Preparation of the experimental samples is likely to take longer. They can be accumulated as total RNA or <40nt RNA and stored at -70 to -80°C. The MirVana kit allows processing of as many as twelve samples at one time. FlashPAGE isolation takes ∼12 minutes per sample for the electrophoresis and is followed by purifying the group of samples together. Thus, allow two days or more for sample preparation. Once the samples and reagents are assembled, a single plate containing two assays and twelve samples can easily be run in one day.
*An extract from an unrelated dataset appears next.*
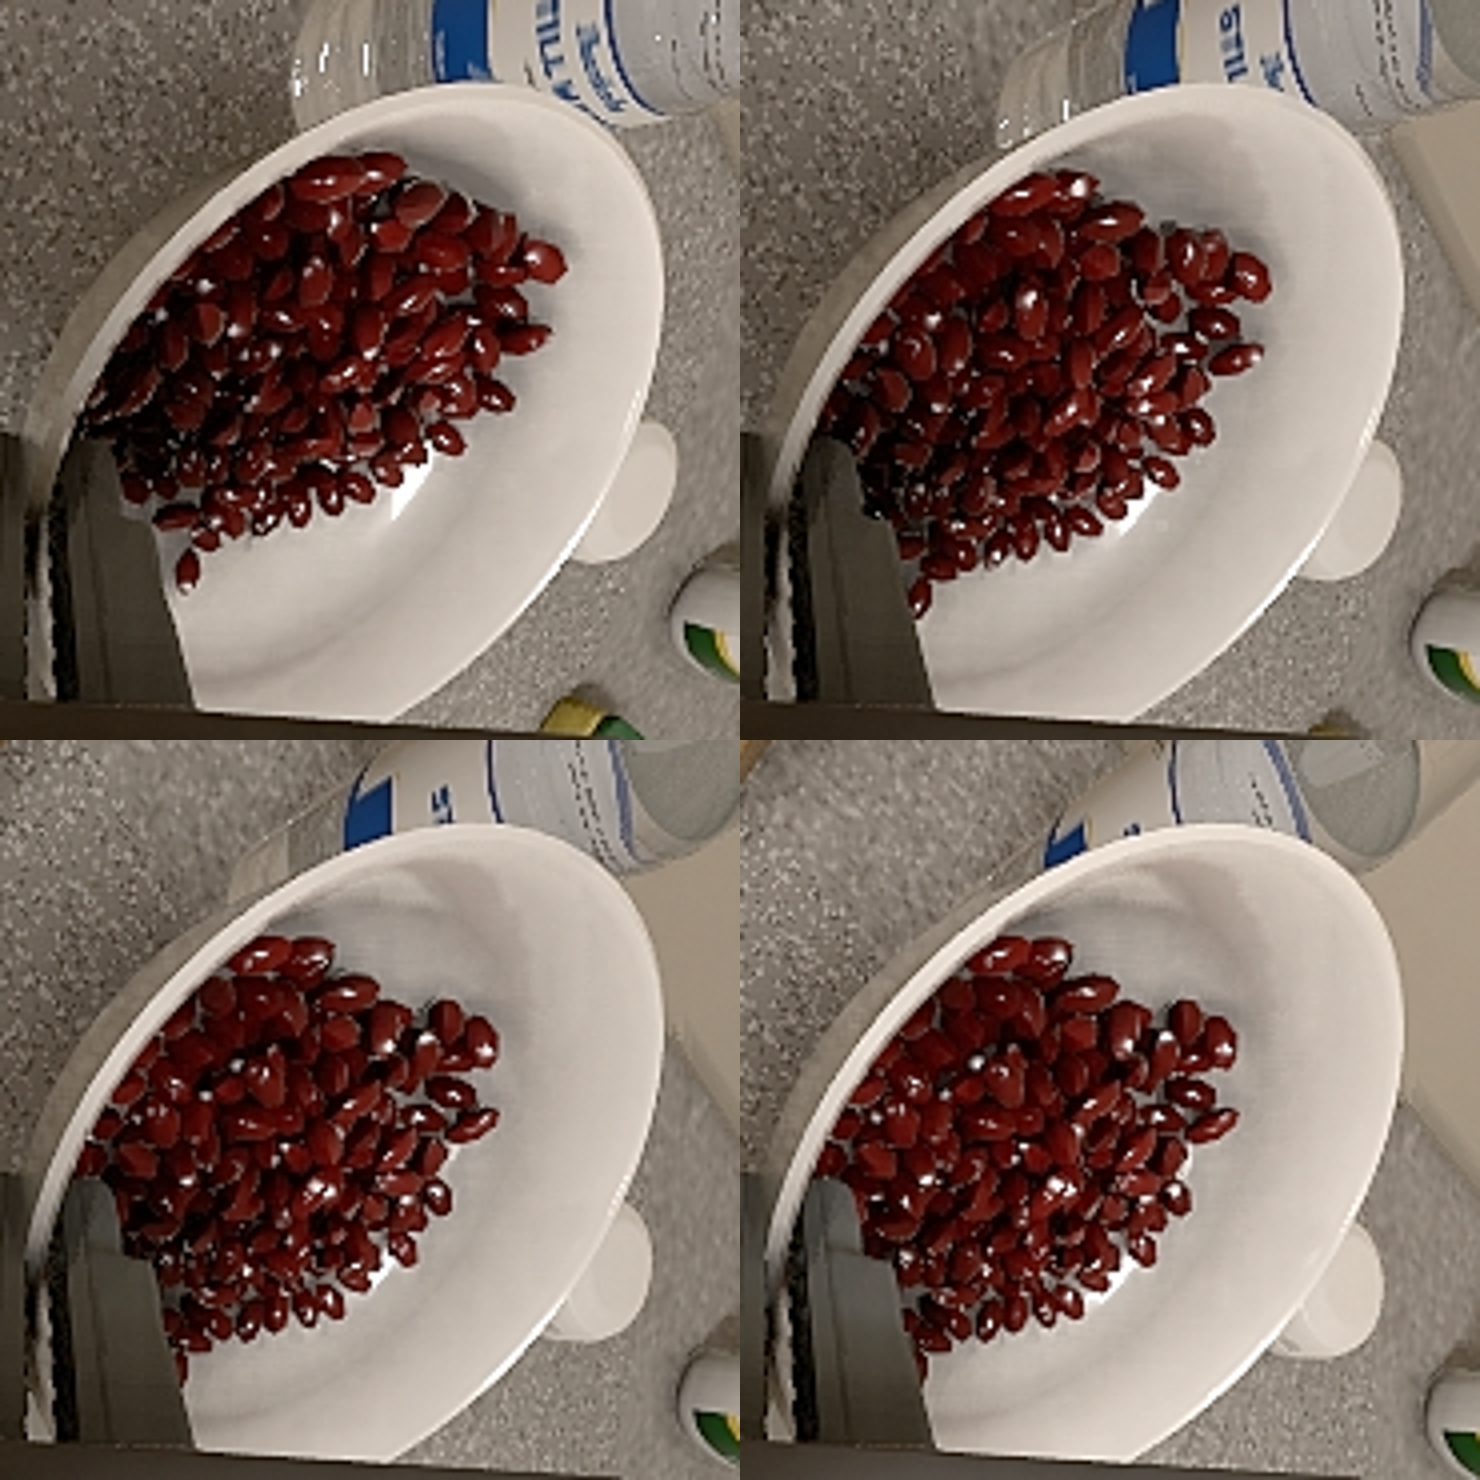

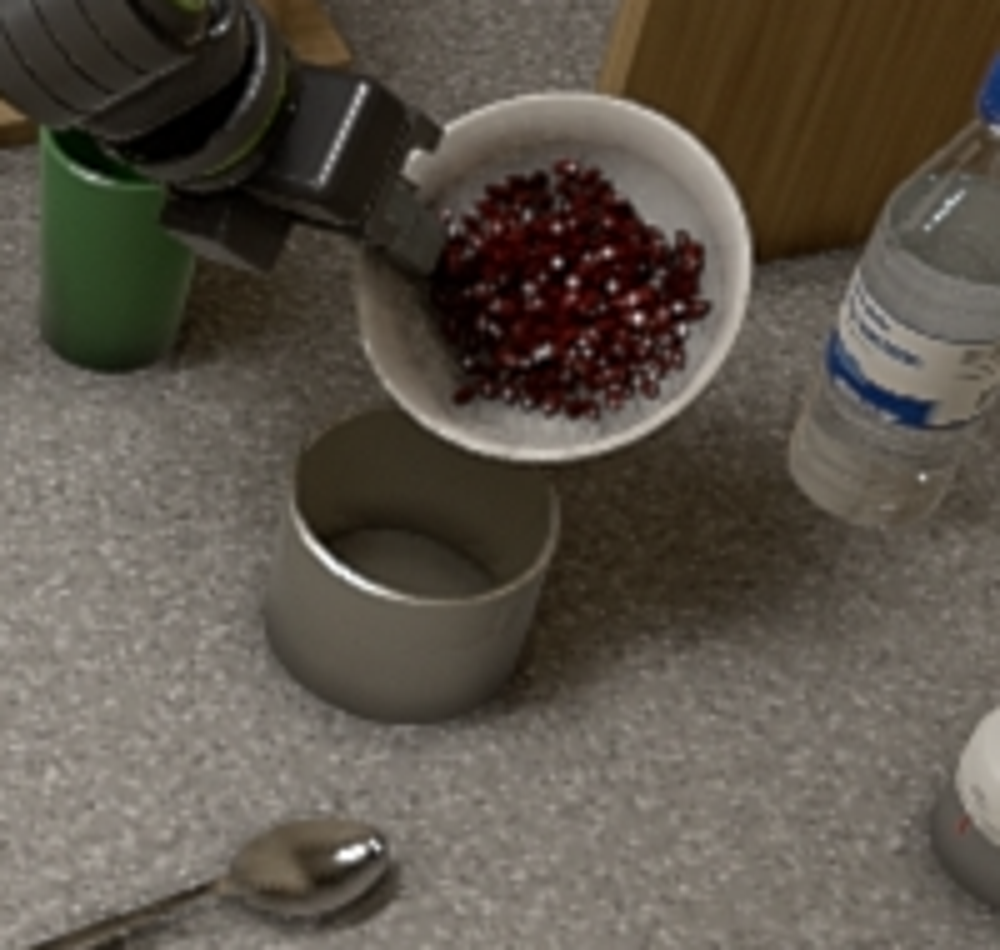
This method can also be adapted to a 384-well format. The set-up of the RT step is the time-limiting step. Using a 384-well format would ideally be performed robotically. Alternatively, four separate RT plates can be set-up and reverse transcribed and can be stored at -20°C. When four plates are ready, they can be transferred to a single 384-well plate for qPCR. Although this may seem like a higher-throughput option, the actual set-up time is not changed, and without robotic assistance it may be overwhelming and potentially compromise one's experimental samples.

Running one 96-well plate with two assays per plate per day permits keeping abreast of the data analysis and allows for more continuous monitoring of the assay performance.